精神科医が持つ発達障害の疑問にダイレクトに答える書
書評者: 広沢 正孝 (順天堂大大学院教授・精神保健学)
 近年,成人の精神科医療の現場では,発達障害を持つ患者に出会う機会が多い。そればかりではない。大学のキャンパスや職場においても,発達障害者と思われる人たちへの対応に苦慮しているスタッフの声をよく聞く。主に成人を対象としてきた一般の精神科医も,もはや発達障害の概念なしに診療を行うことが困難になってきているのであろう。本書の著者の一人である宮岡等氏は,この状況を幕末の「黒船来航」に例えている。それほどまでに,(成人の)精神科医にとって発達障害は忽然と現れ,対応を迫られても,その具体的なイメージが浮かびにくい対象なのかもしれない。

 本書は,発達障害に戸惑いを覚えている精神科医や医療関係者の立たされた状況をくんで編集されたものである。どうしても発達障害に対して不安や苦手意識をぬぐいきれない精神科医(医療関係者)には,どのように「黒船」に対する自身の臨床のスタンスを構築し直せばよいのかといった,そもそもの視点を教えてくれる。この点が,既存の「大人の発達障害」をめぐる書籍や雑誌との大きな相違であるといえよう。

 本書は,宮岡氏が,成人の精神科医,および若き臨床医を育成する教育者の視点から,成人の発達障害者に出会ったときの戸惑いを,児童精神科医である内山登紀夫氏にぶつけながら,発達障害[主に自閉症スペクトラム障害(ASD)]に関する「頭の整理」をしていく形で,展開されている。第1章の「なぜ大人の発達障害なのか」に続く第2章「知っておきたい発達障害の基礎知識」では,ASDの診療に臨む際にわれわれがおさえておきたいポイントが,わかりやすく示されている。とくに成人の精神科外来の中にも,相当数のASD者が含まれている可能性があるという指摘は,日常臨床場面で「発達障害をみる眼」を持つことの重要性を喚起してくれる。
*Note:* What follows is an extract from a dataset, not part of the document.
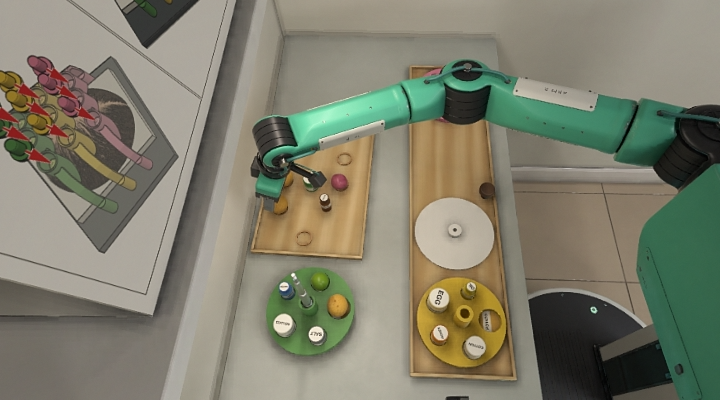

 第3章の「診断の話」では,ASDの診断に当たってのポイントが具体的に示されている。まずは,常にわれわれが「社会性,コミュニケーション,イマジネーションの障害」というASDの三つ組みの症状に加え,感覚過敏に注意を払って患者に向かう姿勢を持つこと,さらには統合失調症にしろ気分障害にしろ,典型的な症状,状態像,経過でなければASDを疑う目を持つこと,そのためにも操作的診断を超えた臨床力を身につけておくこと(特に若い医師の場合)が強調されている。その上でこの章では,統合失調症,うつ病,双極性障害,境界性パーソナリティ障害,強迫性障害,身体表現性障害との具体的な異同が述べられ,ASDを疑う際の具体的なポイントがわかりやすく語られている。なお,この章で興味深い著者らの議論は,精神科診断に当たって,外因,内因,心因に加え発達障害因という第4の軸を持つ必要性の指摘であろう。また発達障害においては,たとえ似た症状であっても,従来の症状論をそのまま用いることが必ずしも適切とはいえないという見解は,さらなる議論が期待される精神医学の課題ともいえよう。

 第4章の「治療とケア―どう捉え,どうするべきか」では,ASD者が呈する症状の心理学的な意味を探るよりも,第一に環境調整を考え,たとえ心理的な意味を考えるにしても,ASD者の視点に立った実践的な意味を捉えることが,治療とケアに重要であると述べられている。本文では,その具体的な例も織り交ぜられ,例えば同じうつでも,発達障害の人たちの呈するうつの場合,「休みましょう」は彼らの混乱を招きかねず,具体的な期間などを明確に示す必要があることなどが示されている。

 第5章「ADHDと学習障害」では,ここまでASDで触れてきた事柄が,ADHDと学習障害に関連しても討論されている。

 繰り返しになるが,本書では成人の精神科医が確かめたかった疑問が,宮岡氏からダイレクトに発せられ,それを児童精神科医である内山氏がわかりやすく解説してくれている。何よりもそのやりとり自体に,これまで抱いてきた発達障害に取り組む際の不安を払拭する契機をつかめる読者もいるのではないかと思う。その意味で本書の構成スタイルには,発達障害に戸惑っている精神医療の専門家に対する「優しい眼差し」が感じられる。